It's better practice to hash a password rather than encrypt it. Very basically, hashing is a one-way mechanism whereas encryption is reversible.
Why's this important? Well, if a malicious entity (which could be an employee) finds how you've encrypted the data (either by brute force or just stealing the key etc.) they can decrypt it - and then (mis)use your customers passwords, most of which will have been re-used elsewhere (other sites, email, banking etc.). A breach like that would harm the reputation of your site / company.
With a hash, you can know how a hashed value has been generated, but you won't know the value (their password) that has generated it. Unless, of course, you're not securing the communication between the server at log on (HTTP instead of HTTPS web pages, for example). *
As part of this process, the password should also be salted:
In cryptography, a salt is random data that is used as an additional
input to a one-way function that hashes a password or passphrase.[1]
The primary function of salts is to defend against dictionary attacks
versus a list of password hashes
Source: http://en.wikipedia.org/wiki/Salt_%28cryptography%29
Again, very basically, this would be where an attacker takes a list of known / common (pass)words, say "letmein" and hashes it. Know they'll know the Hash that corresponds to the password "letmein" and can quickly lookup to see if any of your users have the same password hash. Obviously, this is very easy to automate with a "dictionary" of possible / common (pass)words. Salting helps to prevent this scenario.

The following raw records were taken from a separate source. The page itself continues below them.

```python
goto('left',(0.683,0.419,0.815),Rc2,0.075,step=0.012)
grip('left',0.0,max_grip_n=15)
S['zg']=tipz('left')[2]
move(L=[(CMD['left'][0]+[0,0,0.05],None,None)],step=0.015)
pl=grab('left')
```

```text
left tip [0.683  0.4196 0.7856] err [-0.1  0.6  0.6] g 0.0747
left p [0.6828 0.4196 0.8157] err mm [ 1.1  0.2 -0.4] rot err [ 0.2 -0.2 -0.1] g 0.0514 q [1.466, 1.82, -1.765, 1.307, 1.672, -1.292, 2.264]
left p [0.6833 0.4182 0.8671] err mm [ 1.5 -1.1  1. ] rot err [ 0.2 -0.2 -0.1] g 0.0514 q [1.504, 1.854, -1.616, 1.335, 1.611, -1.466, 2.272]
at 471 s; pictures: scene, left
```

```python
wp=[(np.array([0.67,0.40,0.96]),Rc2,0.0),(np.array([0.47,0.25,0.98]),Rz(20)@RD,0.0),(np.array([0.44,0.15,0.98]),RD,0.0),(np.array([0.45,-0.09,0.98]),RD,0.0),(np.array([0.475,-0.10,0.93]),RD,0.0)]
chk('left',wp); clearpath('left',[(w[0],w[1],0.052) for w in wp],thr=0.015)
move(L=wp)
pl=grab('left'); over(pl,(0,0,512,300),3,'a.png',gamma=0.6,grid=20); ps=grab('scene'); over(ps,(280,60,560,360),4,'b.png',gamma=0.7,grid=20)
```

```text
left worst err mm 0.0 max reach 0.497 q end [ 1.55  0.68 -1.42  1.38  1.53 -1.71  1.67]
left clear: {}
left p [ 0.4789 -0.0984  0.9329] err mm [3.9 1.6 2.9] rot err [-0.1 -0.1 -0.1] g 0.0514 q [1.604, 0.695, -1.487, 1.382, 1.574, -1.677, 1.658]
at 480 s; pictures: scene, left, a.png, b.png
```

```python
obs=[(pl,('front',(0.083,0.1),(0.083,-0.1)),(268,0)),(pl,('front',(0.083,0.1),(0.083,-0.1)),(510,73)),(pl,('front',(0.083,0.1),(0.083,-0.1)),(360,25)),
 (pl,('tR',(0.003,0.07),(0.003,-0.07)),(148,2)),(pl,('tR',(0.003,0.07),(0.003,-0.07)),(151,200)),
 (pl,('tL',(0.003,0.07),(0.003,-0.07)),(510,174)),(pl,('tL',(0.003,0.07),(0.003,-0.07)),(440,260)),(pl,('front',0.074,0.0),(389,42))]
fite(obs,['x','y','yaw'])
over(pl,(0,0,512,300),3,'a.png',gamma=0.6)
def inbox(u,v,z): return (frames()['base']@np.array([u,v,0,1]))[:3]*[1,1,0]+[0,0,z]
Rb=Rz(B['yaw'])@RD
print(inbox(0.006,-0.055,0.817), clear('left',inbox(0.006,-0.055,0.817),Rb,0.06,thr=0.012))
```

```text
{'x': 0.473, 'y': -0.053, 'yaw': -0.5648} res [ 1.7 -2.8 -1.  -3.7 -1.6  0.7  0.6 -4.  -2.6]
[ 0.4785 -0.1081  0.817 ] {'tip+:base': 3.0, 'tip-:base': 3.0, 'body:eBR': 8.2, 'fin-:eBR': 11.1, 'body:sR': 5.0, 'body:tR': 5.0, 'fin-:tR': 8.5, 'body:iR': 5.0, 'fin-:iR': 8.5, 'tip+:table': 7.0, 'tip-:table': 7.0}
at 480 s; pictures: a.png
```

As for how to implement it in .NET, see this question (and answers) from Stack Overflow:
https://stackoverflow.com/questions/19957176/asp-net-identity-password-hashing
I'm not terribly familiar with .NET development, but according to the answer from @jd4u the default implementation uses a salt in addition to the user's password when producing a Hash.
* If your site pages (at least the log on) aren't already served over a secure connection, get this done too.